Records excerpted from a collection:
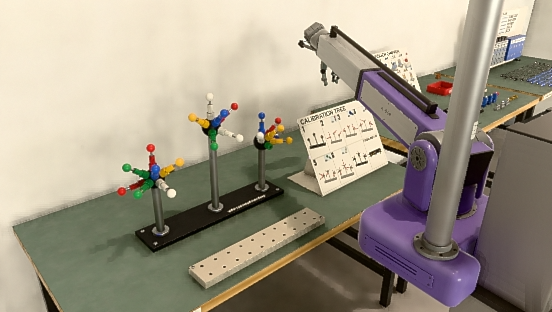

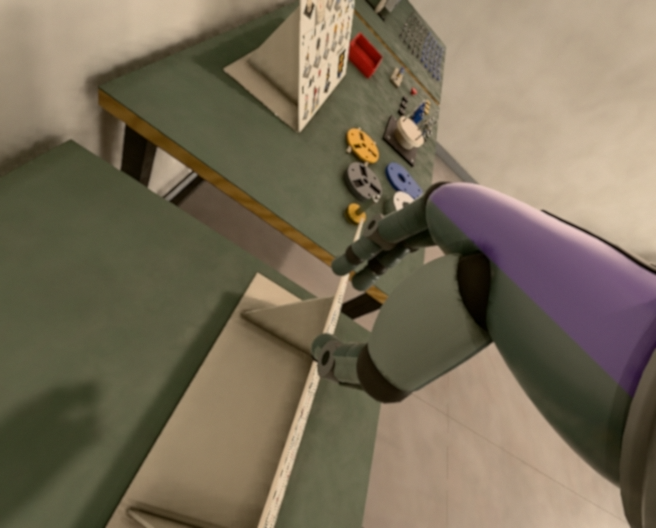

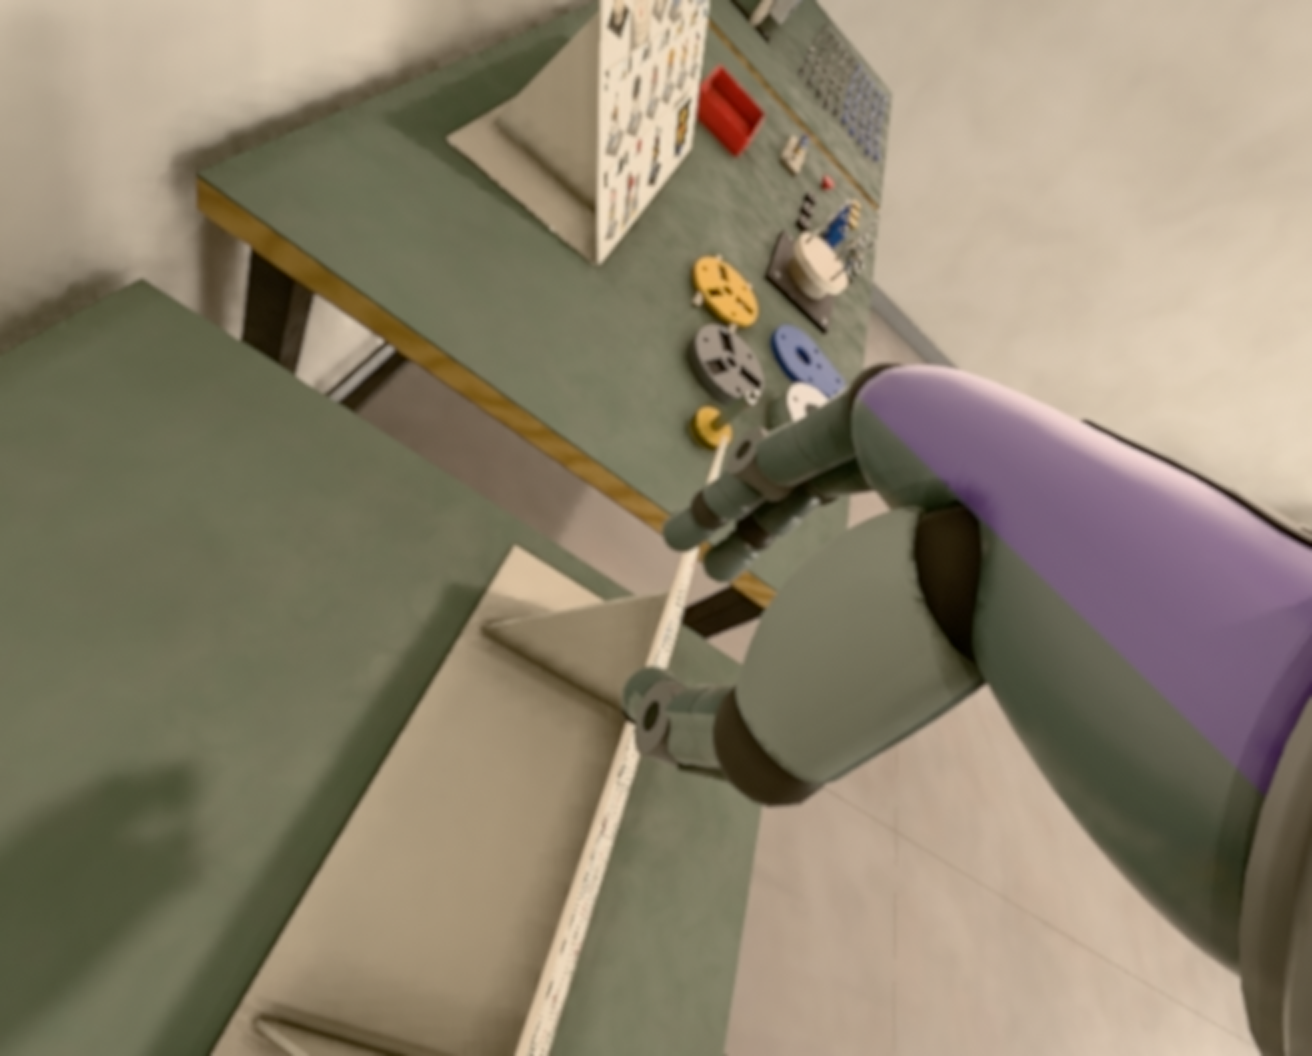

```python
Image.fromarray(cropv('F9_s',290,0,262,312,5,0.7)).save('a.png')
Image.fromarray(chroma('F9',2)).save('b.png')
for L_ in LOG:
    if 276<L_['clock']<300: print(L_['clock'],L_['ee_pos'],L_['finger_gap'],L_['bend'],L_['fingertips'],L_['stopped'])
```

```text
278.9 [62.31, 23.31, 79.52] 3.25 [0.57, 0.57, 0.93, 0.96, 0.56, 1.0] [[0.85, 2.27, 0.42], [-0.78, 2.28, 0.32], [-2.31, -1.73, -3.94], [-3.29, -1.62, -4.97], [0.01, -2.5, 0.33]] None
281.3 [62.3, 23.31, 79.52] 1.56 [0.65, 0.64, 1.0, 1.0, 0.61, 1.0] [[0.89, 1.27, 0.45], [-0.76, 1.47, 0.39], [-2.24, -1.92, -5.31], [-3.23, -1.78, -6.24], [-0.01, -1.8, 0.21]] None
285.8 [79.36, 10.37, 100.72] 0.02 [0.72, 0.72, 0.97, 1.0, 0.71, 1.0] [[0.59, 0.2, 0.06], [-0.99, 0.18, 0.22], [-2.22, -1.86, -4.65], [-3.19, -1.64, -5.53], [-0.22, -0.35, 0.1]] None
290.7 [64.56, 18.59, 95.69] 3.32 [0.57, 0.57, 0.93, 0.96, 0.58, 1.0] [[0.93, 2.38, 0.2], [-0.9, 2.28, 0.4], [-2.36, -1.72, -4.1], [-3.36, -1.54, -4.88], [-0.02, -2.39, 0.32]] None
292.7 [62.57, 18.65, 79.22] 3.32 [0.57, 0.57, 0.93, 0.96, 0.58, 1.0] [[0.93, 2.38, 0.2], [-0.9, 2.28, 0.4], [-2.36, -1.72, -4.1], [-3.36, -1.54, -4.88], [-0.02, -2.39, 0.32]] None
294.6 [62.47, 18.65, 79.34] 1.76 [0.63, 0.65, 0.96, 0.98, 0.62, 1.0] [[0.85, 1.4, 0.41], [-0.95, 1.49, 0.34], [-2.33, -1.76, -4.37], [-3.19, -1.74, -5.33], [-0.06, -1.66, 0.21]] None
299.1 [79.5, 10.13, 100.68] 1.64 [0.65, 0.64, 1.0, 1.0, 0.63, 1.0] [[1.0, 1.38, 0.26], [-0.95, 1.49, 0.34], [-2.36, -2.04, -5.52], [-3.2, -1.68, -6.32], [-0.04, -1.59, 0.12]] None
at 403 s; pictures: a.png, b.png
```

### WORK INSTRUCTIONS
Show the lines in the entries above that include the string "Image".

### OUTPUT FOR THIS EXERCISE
Image.fromarray(cropv('F9_s',290,0,262,312,5,0.7)).save('a.png')
Image.fromarray(chroma('F9',2)).save('b.png')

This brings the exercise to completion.